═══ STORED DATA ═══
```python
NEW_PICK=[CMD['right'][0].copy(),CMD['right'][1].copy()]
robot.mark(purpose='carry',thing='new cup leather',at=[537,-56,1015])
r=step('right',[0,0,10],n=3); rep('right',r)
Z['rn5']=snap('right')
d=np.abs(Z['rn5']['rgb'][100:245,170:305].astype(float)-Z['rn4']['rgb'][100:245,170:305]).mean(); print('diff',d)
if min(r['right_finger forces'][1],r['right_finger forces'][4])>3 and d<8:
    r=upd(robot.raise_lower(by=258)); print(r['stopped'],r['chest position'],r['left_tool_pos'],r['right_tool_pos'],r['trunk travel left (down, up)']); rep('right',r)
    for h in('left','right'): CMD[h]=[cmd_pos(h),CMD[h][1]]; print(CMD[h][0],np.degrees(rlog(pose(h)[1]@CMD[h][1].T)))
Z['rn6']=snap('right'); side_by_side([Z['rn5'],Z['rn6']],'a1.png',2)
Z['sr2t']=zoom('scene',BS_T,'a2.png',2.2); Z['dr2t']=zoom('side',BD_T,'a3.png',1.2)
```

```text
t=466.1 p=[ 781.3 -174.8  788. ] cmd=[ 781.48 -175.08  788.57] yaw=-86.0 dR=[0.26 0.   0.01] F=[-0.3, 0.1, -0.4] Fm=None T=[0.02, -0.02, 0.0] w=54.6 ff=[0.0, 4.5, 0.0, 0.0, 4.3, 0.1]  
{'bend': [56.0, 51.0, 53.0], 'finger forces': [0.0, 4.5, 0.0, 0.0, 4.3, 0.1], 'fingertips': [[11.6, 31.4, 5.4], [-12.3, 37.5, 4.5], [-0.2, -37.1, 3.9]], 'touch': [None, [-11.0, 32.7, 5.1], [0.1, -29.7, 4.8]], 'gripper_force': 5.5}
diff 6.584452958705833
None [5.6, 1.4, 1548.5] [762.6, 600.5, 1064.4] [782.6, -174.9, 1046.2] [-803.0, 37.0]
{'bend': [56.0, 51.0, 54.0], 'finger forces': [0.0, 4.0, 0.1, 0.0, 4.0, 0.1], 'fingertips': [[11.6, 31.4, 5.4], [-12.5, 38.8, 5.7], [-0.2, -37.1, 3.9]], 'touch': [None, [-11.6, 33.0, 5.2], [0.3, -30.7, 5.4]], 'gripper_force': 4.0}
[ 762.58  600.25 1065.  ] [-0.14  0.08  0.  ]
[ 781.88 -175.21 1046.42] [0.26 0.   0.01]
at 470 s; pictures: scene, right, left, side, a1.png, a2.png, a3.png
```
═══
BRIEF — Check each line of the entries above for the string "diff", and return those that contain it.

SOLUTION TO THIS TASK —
d=np.abs(Z['rn5']['rgb'][100:245,170:305].astype(float)-Z['rn4']['rgb'][100:245,170:305]).mean(); print('diff',d)
diff 6.584452958705833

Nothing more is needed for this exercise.